Just wanted to say how I fixed my C-8 finally. I have had my C-8 for 1.5 years.
It always locks up and the only fix is to reboot it. Sometimes it would go for days or just hours before locking up and stop responding.
I have tried every update and fix I could find. Resetting everything and reloading only some of the processes. Nothing would fix it. I tried starting from scratch several times and having nothing but the zwave only. It would still lock up. The C-8 is buggy and no firmware updates have fixed it.
Then I found Rebooter code so I can set it to reboot every day at 2am. Now it never locks up and works flawlessly.
I imagine every other C-8 owner has this same problem. Use this app to fix it.
I just wanted to share so others can fix theirs.
I have mostly Zwave (lights, fan, switches, door lock), 1 hue, tailwind q3 for the garage door, 2 ecobee thermostats, and a timer rule to turn on outside lights.
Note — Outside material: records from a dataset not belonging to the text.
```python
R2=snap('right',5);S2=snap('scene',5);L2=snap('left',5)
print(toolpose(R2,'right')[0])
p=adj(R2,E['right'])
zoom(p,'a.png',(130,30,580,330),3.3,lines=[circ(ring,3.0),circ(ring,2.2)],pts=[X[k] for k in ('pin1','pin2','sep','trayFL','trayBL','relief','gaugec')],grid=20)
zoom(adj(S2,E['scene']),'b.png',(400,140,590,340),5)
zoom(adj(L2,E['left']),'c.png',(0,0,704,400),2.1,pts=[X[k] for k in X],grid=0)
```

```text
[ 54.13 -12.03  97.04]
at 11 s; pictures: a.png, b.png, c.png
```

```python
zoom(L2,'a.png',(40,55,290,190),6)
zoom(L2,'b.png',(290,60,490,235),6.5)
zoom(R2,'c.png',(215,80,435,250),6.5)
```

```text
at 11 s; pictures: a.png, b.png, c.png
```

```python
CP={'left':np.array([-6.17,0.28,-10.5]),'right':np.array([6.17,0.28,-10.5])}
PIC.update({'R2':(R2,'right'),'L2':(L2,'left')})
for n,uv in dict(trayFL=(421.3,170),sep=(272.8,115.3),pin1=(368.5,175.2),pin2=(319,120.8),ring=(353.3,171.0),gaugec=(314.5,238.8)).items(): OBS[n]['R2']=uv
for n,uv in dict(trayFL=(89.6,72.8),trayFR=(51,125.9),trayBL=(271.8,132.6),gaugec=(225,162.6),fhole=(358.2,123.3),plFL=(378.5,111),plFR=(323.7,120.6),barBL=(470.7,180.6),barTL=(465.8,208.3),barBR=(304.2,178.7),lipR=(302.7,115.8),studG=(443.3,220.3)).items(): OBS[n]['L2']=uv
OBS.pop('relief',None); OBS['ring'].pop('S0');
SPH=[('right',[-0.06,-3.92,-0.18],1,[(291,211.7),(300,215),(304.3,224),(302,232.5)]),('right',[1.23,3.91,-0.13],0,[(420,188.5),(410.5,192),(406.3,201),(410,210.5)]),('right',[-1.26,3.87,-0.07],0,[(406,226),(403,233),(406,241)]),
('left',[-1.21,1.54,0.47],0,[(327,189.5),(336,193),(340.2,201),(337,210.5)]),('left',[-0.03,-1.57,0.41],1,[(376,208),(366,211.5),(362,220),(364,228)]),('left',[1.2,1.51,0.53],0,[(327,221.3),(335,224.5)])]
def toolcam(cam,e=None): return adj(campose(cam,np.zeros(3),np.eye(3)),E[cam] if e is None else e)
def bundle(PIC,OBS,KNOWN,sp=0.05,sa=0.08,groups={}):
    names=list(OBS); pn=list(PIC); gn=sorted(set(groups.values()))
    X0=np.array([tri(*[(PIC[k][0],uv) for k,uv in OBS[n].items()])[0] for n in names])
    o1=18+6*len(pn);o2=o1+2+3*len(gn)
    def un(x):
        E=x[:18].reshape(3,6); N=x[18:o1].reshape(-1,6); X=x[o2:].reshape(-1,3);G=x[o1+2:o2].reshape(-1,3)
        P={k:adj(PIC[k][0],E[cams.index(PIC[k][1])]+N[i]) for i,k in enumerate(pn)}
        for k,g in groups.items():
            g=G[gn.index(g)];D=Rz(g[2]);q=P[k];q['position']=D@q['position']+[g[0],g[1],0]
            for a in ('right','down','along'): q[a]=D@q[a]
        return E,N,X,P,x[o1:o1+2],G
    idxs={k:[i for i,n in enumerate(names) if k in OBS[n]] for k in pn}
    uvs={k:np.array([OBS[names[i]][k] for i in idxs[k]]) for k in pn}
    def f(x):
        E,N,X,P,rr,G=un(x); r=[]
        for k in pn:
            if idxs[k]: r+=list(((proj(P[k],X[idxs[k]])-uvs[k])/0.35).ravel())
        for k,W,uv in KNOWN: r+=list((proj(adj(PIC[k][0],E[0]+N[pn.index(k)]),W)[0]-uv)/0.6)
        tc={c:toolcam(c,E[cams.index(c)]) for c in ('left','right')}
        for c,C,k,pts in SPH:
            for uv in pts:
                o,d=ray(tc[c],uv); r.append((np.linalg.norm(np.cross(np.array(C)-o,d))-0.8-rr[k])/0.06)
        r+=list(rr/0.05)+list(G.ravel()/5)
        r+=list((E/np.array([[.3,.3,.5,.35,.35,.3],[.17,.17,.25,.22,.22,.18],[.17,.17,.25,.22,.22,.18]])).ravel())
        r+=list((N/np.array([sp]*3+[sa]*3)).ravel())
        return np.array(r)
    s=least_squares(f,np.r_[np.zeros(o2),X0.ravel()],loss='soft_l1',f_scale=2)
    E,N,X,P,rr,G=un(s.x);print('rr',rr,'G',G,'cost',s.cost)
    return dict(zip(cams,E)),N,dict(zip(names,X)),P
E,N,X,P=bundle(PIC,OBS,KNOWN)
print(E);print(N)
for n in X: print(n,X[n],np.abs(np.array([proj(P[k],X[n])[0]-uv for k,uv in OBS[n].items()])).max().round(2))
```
Hubitat should really add an auto repeatable reboot function to the native settings to fix these issues so you dont need a separate app. It is the only way to prevent it from locking up.

hubitat-rebooter/README.md at master · dcmeglio/hubitat-rebooter · GitHub

These symptoms are not normal. There is probably something wrong in your configuration. I haven't had to reboot any of my hubs for quite some time, other than updates. I'd start looking at logs, seeing if I had any Zwave ghosts, using older Zigbee devices that do not play well with the newer Zigbee chip in the C8.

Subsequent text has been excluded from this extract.